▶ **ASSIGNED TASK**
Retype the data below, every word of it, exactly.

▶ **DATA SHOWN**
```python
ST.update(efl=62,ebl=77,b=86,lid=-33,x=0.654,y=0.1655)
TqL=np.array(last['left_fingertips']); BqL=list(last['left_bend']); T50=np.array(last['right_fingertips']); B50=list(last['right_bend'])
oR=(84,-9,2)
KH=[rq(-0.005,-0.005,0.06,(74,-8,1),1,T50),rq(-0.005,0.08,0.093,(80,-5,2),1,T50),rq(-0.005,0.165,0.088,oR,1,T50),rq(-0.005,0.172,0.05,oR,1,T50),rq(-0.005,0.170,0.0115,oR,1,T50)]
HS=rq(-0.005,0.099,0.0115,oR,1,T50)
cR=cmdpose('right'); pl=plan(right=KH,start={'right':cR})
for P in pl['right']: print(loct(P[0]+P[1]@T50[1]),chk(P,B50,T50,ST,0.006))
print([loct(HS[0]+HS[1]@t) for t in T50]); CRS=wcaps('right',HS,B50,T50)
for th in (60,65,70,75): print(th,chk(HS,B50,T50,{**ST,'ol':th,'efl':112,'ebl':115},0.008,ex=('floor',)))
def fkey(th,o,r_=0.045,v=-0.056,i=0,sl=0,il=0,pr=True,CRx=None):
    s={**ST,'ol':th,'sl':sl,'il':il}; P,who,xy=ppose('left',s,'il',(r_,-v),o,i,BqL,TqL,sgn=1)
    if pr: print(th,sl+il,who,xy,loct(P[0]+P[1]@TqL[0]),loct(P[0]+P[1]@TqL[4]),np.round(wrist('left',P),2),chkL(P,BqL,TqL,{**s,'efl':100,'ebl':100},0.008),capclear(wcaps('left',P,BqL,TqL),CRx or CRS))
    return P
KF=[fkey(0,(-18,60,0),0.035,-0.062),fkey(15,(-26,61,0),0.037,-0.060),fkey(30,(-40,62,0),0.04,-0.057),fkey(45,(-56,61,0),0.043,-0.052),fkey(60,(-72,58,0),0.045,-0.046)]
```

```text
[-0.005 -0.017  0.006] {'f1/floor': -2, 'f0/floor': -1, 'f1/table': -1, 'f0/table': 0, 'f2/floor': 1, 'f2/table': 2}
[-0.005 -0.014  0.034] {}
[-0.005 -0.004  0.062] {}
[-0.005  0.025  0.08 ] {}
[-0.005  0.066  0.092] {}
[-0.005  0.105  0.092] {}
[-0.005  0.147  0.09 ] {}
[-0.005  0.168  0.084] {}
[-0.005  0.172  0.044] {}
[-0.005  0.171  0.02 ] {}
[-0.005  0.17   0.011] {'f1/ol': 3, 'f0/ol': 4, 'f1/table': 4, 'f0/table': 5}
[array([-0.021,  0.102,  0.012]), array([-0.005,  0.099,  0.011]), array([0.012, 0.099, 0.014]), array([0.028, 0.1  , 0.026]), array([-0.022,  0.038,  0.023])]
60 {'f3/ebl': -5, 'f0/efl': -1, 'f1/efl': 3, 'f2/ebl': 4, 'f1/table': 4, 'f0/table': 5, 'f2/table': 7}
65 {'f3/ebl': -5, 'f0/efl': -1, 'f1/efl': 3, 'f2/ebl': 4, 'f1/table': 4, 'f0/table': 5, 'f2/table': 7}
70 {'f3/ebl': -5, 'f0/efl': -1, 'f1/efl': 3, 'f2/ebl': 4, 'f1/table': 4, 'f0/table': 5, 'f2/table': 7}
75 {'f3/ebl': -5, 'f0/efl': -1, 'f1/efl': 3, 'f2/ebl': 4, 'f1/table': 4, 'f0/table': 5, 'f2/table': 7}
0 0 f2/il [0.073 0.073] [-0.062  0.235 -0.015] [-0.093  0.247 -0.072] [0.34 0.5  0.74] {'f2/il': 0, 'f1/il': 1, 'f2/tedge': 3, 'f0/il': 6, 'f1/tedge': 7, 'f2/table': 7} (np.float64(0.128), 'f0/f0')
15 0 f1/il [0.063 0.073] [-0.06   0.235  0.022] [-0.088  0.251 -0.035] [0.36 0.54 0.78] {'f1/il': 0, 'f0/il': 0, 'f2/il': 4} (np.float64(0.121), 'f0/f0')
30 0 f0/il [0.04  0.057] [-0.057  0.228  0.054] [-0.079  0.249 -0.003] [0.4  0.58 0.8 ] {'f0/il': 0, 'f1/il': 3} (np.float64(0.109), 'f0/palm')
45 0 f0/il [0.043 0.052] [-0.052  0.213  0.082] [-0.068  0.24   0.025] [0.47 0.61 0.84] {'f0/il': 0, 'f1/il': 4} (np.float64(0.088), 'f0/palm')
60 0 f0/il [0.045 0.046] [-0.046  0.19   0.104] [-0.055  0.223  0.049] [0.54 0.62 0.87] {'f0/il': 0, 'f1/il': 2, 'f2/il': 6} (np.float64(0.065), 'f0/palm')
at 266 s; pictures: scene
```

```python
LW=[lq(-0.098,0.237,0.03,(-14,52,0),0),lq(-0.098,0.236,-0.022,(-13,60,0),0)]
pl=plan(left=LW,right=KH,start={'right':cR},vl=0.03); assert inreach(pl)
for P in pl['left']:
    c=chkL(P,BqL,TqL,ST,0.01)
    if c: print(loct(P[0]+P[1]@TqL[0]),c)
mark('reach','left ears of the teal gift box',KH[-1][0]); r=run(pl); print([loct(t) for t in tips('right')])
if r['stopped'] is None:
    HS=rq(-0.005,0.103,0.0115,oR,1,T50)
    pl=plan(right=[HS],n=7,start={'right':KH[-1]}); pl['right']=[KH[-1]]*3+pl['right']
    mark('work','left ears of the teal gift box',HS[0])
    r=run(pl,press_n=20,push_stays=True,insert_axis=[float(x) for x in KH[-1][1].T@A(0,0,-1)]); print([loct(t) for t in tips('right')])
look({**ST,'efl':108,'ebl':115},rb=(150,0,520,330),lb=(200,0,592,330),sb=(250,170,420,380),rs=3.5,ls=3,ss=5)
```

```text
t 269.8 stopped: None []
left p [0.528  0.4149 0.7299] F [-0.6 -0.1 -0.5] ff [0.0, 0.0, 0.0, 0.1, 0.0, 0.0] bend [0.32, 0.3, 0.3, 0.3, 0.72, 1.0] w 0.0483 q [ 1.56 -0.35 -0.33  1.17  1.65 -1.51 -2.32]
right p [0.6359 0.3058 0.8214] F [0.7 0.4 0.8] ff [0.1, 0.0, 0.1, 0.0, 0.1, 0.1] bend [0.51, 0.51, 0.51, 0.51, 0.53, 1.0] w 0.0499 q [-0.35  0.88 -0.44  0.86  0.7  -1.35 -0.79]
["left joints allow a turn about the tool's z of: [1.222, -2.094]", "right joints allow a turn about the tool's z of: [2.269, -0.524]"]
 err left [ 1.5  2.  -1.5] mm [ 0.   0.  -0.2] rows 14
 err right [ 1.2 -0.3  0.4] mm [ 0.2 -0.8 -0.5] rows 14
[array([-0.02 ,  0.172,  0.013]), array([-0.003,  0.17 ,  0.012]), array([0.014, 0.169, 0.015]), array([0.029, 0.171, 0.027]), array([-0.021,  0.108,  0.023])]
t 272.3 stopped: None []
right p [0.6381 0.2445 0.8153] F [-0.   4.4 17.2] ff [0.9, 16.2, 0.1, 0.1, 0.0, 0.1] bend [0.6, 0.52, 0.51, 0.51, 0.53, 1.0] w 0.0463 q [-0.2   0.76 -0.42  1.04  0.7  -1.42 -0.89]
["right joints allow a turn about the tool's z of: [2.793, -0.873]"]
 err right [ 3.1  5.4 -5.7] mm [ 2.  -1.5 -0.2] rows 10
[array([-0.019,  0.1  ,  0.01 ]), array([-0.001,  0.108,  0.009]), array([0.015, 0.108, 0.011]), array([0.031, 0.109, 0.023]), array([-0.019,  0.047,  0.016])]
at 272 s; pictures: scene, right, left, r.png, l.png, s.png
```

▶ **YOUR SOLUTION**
```python
ST.update(efl=62,ebl=77,b=86,lid=-33,x=0.654,y=0.1655)
TqL=np.array(last['left_fingertips']); BqL=list(last['left_bend']); T50=np.array(last['right_fingertips']); B50=list(last['right_bend'])
oR=(84,-9,2)
KH=[rq(-0.005,-0.005,0.06,(74,-8,1),1,T50),rq(-0.005,0.08,0.093,(80,-5,2),1,T50),rq(-0.005,0.165,0.088,oR,1,T50),rq(-0.005,0.172,0.05,oR,1,T50),rq(-0.005,0.170,0.0115,oR,1,T50)]
HS=rq(-0.005,0.099,0.0115,oR,1,T50)
cR=cmdpose('right'); pl=plan(right=KH,start={'right':cR})
for P in pl['right']: print(loct(P[0]+P[1]@T50[1]),chk(P,B50,T50,ST,0.006))
print([loct(HS[0]+HS[1]@t) for t in T50]); CRS=wcaps('right',HS,B50,T50)
for th in (60,65,70,75): print(th,chk(HS,B50,T50,{**ST,'ol':th,'efl':112,'ebl':115},0.008,ex=('floor',)))
def fkey(th,o,r_=0.045,v=-0.056,i=0,sl=0,il=0,pr=True,CRx=None):
    s={**ST,'ol':th,'sl':sl,'il':il}; P,who,xy=ppose('left',s,'il',(r_,-v),o,i,BqL,TqL,sgn=1)
    if pr: print(th,sl+il,who,xy,loct(P[0]+P[1]@TqL[0]),loct(P[0]+P[1]@TqL[4]),np.round(wrist('left',P),2),chkL(P,BqL,TqL,{**s,'efl':100,'ebl':100},0.008),capclear(wcaps('left',P,BqL,TqL),CRx or CRS))
    return P
KF=[fkey(0,(-18,60,0),0.035,-0.062),fkey(15,(-26,61,0),0.037,-0.060),fkey(30,(-40,62,0),0.04,-0.057),fkey(45,(-56,61,0),0.043,-0.052),fkey(60,(-72,58,0),0.045,-0.046)]
```

```text
[-0.005 -0.017  0.006] {'f1/floor': -2, 'f0/floor': -1, 'f1/table': -1, 'f0/table': 0, 'f2/floor': 1, 'f2/table': 2}
[-0.005 -0.014  0.034] {}
[-0.005 -0.004  0.062] {}
[-0.005  0.025  0.08 ] {}
[-0.005  0.066  0.092] {}
[-0.005  0.105  0.092] {}
[-0.005  0.147  0.09 ] {}
[-0.005  0.168  0.084] {}
[-0.005  0.172  0.044] {}
[-0.005  0.171  0.02 ] {}
[-0.005  0.17   0.011] {'f1/ol': 3, 'f0/ol': 4, 'f1/table': 4, 'f0/table': 5}
[array([-0.021,  0.102,  0.012]), array([-0.005,  0.099,  0.011]), array([0.012, 0.099, 0.014]), array([0.028, 0.1  , 0.026]), array([-0.022,  0.038,  0.023])]
60 {'f3/ebl': -5, 'f0/efl': -1, 'f1/efl': 3, 'f2/ebl': 4, 'f1/table': 4, 'f0/table': 5, 'f2/table': 7}
65 {'f3/ebl': -5, 'f0/efl': -1, 'f1/efl': 3, 'f2/ebl': 4, 'f1/table': 4, 'f0/table': 5, 'f2/table': 7}
70 {'f3/ebl': -5, 'f0/efl': -1, 'f1/efl': 3, 'f2/ebl': 4, 'f1/table': 4, 'f0/table': 5, 'f2/table': 7}
75 {'f3/ebl': -5, 'f0/efl': -1, 'f1/efl': 3, 'f2/ebl': 4, 'f1/table': 4, 'f0/table': 5, 'f2/table': 7}
0 0 f2/il [0.073 0.073] [-0.062  0.235 -0.015] [-0.093  0.247 -0.072] [0.34 0.5  0.74] {'f2/il': 0, 'f1/il': 1, 'f2/tedge': 3, 'f0/il': 6, 'f1/tedge': 7, 'f2/table': 7} (np.float64(0.128), 'f0/f0')
15 0 f1/il [0.063 0.073] [-0.06   0.235  0.022] [-0.088  0.251 -0.035] [0.36 0.54 0.78] {'f1/il': 0, 'f0/il': 0, 'f2/il': 4} (np.float64(0.121), 'f0/f0')
30 0 f0/il [0.04  0.057] [-0.057  0.228  0.054] [-0.079  0.249 -0.003] [0.4  0.58 0.8 ] {'f0/il': 0, 'f1/il': 3} (np.float64(0.109), 'f0/palm')
45 0 f0/il [0.043 0.052] [-0.052  0.213  0.082] [-0.068  0.24   0.025] [0.47 0.61 0.84] {'f0/il': 0, 'f1/il': 4} (np.float64(0.088), 'f0/palm')
60 0 f0/il [0.045 0.046] [-0.046  0.19   0.104] [-0.055  0.223  0.049] [0.54 0.62 0.87] {'f0/il': 0, 'f1/il': 2, 'f2/il': 6} (np.float64(0.065), 'f0/palm')
at 266 s; pictures: scene
```

```python
LW=[lq(-0.098,0.237,0.03,(-14,52,0),0),lq(-0.098,0.236,-0.022,(-13,60,0),0)]
pl=plan(left=LW,right=KH,start={'right':cR},vl=0.03); assert inreach(pl)
for P in pl['left']:
    c=chkL(P,BqL,TqL,ST,0.01)
    if c: print(loct(P[0]+P[1]@TqL[0]),c)
mark('reach','left ears of the teal gift box',KH[-1][0]); r=run(pl); print([loct(t) for t in tips('right')])
if r['stopped'] is None:
    HS=rq(-0.005,0.103,0.0115,oR,1,T50)
    pl=plan(right=[HS],n=7,start={'right':KH[-1]}); pl['right']=[KH[-1]]*3+pl['right']
    mark('work','left ears of the teal gift box',HS[0])
    r=run(pl,press_n=20,push_stays=True,insert_axis=[float(x) for x in KH[-1][1].T@A(0,0,-1)]); print([loct(t) for t in tips('right')])
look({**ST,'efl':108,'ebl':115},rb=(150,0,520,330),lb=(200,0,592,330),sb=(250,170,420,380),rs=3.5,ls=3,ss=5)
```

```text
t 269.8 stopped: None []
left p [0.528  0.4149 0.7299] F [-0.6 -0.1 -0.5] ff [0.0, 0.0, 0.0, 0.1, 0.0, 0.0] bend [0.32, 0.3, 0.3, 0.3, 0.72, 1.0] w 0.0483 q [ 1.56 -0.35 -0.33  1.17  1.65 -1.51 -2.32]
right p [0.6359 0.3058 0.8214] F [0.7 0.4 0.8] ff [0.1, 0.0, 0.1, 0.0, 0.1, 0.1] bend [0.51, 0.51, 0.51, 0.51, 0.53, 1.0] w 0.0499 q [-0.35  0.88 -0.44  0.86  0.7  -1.35 -0.79]
["left joints allow a turn about the tool's z of: [1.222, -2.094]", "right joints allow a turn about the tool's z of: [2.269, -0.524]"]
 err left [ 1.5  2.  -1.5] mm [ 0.   0.  -0.2] rows 14
 err right [ 1.2 -0.3  0.4] mm [ 0.2 -0.8 -0.5] rows 14
[array([-0.02 ,  0.172,  0.013]), array([-0.003,  0.17 ,  0.012]), array([0.014, 0.169, 0.015]), array([0.029, 0.171, 0.027]), array([-0.021,  0.108,  0.023])]
t 272.3 stopped: None []
right p [0.6381 0.2445 0.8153] F [-0.   4.4 17.2] ff [0.9, 16.2, 0.1, 0.1, 0.0, 0.1] bend [0.6, 0.52, 0.51, 0.51, 0.53, 1.0] w 0.0463 q [-0.2   0.76 -0.42  1.04  0.7  -1.42 -0.89]
["right joints allow a turn about the tool's z of: [2.793, -0.873]"]
 err right [ 3.1  5.4 -5.7] mm [ 2.  -1.5 -0.2] rows 10
[array([-0.019,  0.1  ,  0.01 ]), array([-0.001,  0.108,  0.009]), array([0.015, 0.108, 0.011]), array([0.031, 0.109, 0.023]), array([-0.019,  0.047,  0.016])]
at 272 s; pictures: scene, right, left, r.png, l.png, s.png
```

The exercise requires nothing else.